The following list represents a reminder of items that could have a potential impact on your group benefits program. The list is broken down into Four Main Areas
- Taxation Issues
- Liability and HR Issues
- Privacy and Confidentiality Issues
- Administrative Issues
This list is all encompassing and is not tailored strictly for your Plan. We would be pleased to discuss these with you in further detail as applicable. This checklist is for reference purposes only and is not intended as legal or tax advice.
1. TAXATION ISSUES
- Are Life, Accidental Death & Dismemberment, Critical Illness and Dependent life taxable benefits if paid by the employer?
- Is Long Term Disability set up to be employee paid so that the benefit is non-taxable; or is a taxable benefit recorded each month if paid by the employer so that the benefit is tax-free?
- Is cost-plus claims avoided so to avoid potential double taxation (see Spicy Sports – tax court of Canada June 2004)?
2. LIABILITY AND HR ISSUES
- Is there a documented Corporate Policy outlining benefits for retired employees?
- Is there a documented Corporate Policy outlining entitlement to benefits for disabled employees? For example, “After twenty-four (24) consecutive months of being on the Long Term Disability benefit, all Health and Dental benefits cease. During that time the employee will continue to be responsible for their portion of the premium if employee paid. In the event that the employee does not pay their portion, their coverage will lapse for non-payment of premium.”
- Is there a documented Corporate Policy for the length of time that an inactive employee would be carried on the benefits plan?
- Is there a documented Corporate Policy stating that when Employer’s terminate employment and want to continue benefits for employees for a period of severance or goodwill? All severances/benefits continuation should be presented to the carrier in advance to obtain their approval. In many cases Employer’s indicate that they will continue benefits but they do not differentiate between Extended Health Care/Dental and LTD which of course is an issue. An employee must be active at work to be entitled to participate in the LTD program.
- Is income information for the participant current if pooled benefits are offered such as LTD or life if a function of income (eg. One times earnings)?
- Are employees that are eligible for coverage above the non-evidence maximums aware of how to apply for this additional coverage and have they done so and what are the results and has this been documented?
- If an employee has opted out of Health or Dental due to spousal coverage, did they sign a Waiver and confirm carrier and policy number of current coverage?
- Are all employees enrolled in the mandatory benefits subject to the contracts participation requirements?
- Are all eligible employees (after the probationary period) enrolled within 31 days to avoid the LATE ENROLMENT RISKS? This includes status changes as well (eg. marriage, divorce, birth). Failure to inform the carrier within 31 days will require medical evidence and could result in higher premiums or no coverage available.

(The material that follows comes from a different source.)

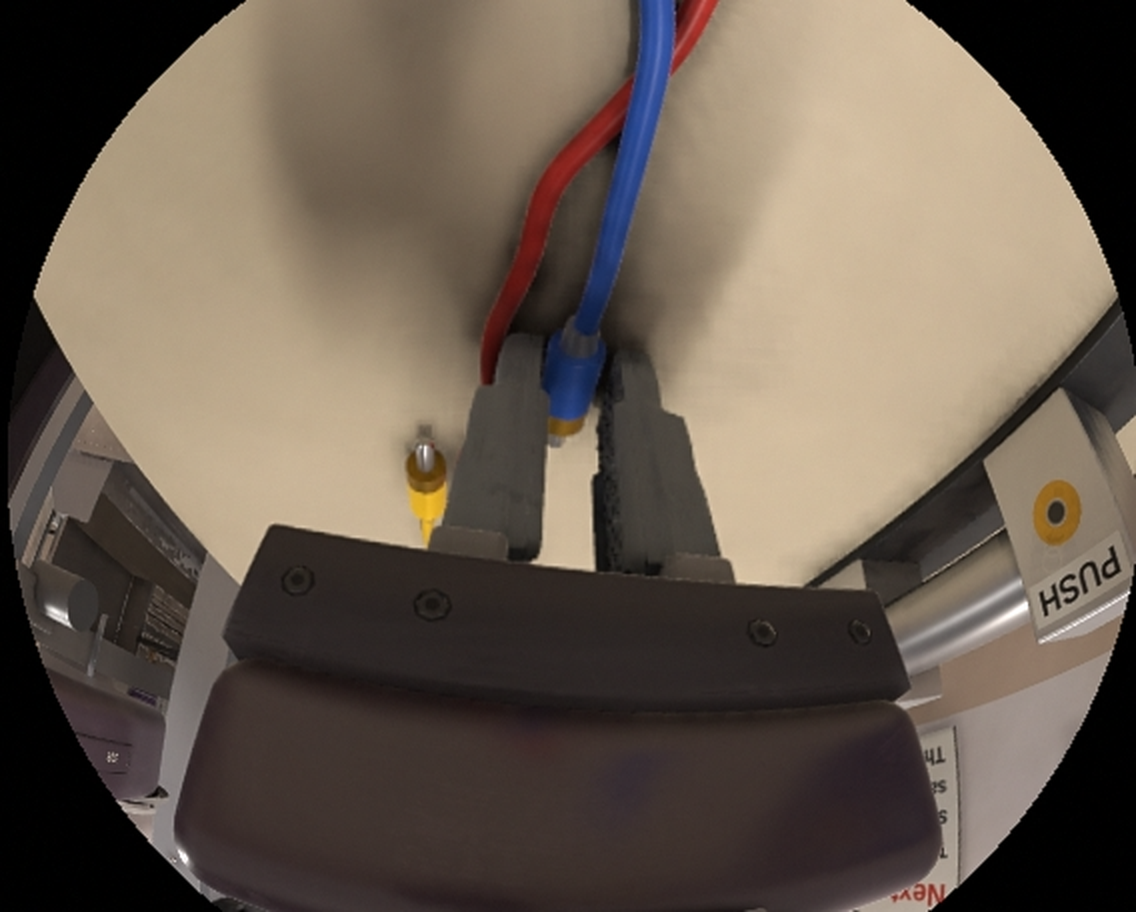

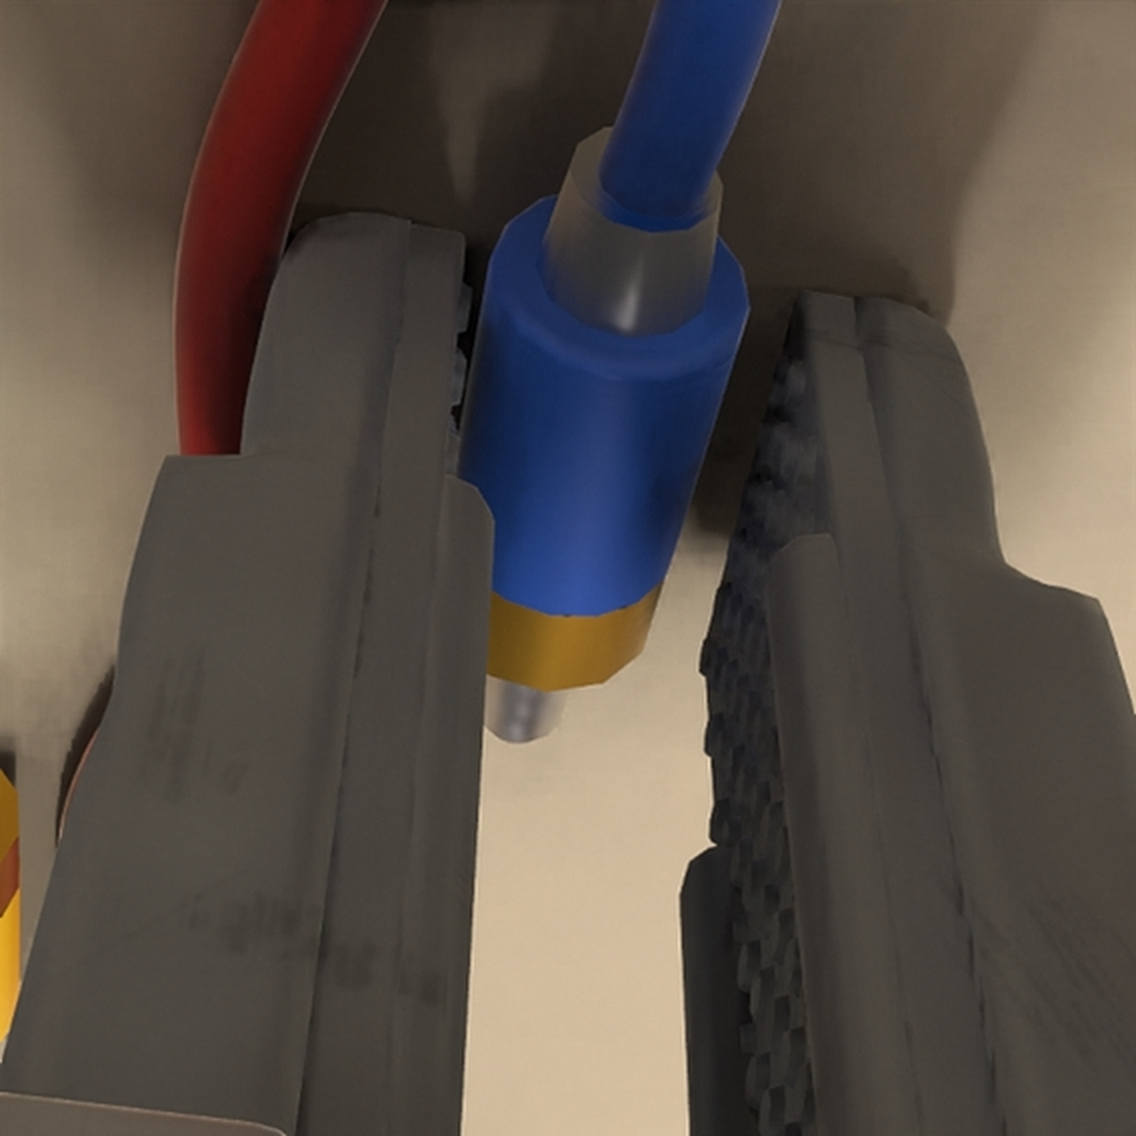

- Is there an administrative error rider to the Corporate Liability Insurance program to cover the Employer for things like forgetting to enroll someone who is entitled to benefits that was accidentally not enrolled due to clerical error of the Employer? This is a rider that could be added to your general business liability policy.
- Is the benefit booklet up to date and accurately reflect the terms of the benefits plan and that all changes are effectively communicated to the employees in a timely manner?
- Is there a documented Corporate Policy that deals with the Employer’s Liability when the Company wishes to change a provision or provider of the Insurance Policy?
3. PRIVACY AND CONFIDENTIALITY ISSUES
- The Personal Information Protection and Electronic Documents Act (PPEDA) came into effect on January 1, 2004 and is designed to protect a person’s privacy. This restricts the information that may be reported to the employer
- Claims should be sent directly to the insurer or paid through the direct card. Claims SHOULD NOT BE SUBMITTED TO THE EMPLOYER or maintained in an employee file.
4. ADMINISTRATIVE ISSUES
- Are all salary changes and terminations reported promptly?
- Are all premiums up to date under a fully insured plan, and an adequate claim reserve under an ASO plan. Premiums that are in arrears or a negative claim reserve could result in claim reimbursement suspension and make the employer in fact the insurer.
- Are benefits continued during maternity/paternity leave as required by legislation
- Are the original enrolment forms maintained and any changes and termination forms
- Is there a documented Corporate Policy that deals with insuring medical coverage for dependents who attend school outside of Canada?
- Ensure all over age dependents who may still qualify for benefits complete the proper paperwork
- Ensure all participants have a provincial health plan as the first payor.
- Have you reported your advisor/insurer any absences from work as a result of a potential WSIB claim or LTD claim (usually after the first month of being absent from work)
- Given current Global Political concerns, is there a documented Corporate Policy that instructs the employees to review the Insurance Company provider website regarding unappreciated exclusions for out of country medical coverage?
- Some group plans have stability conditions that can leave an employee with no coverage while travelling outside of the country. A reminder should be sent to all staff to call the insurer prior to leaving when in doubt.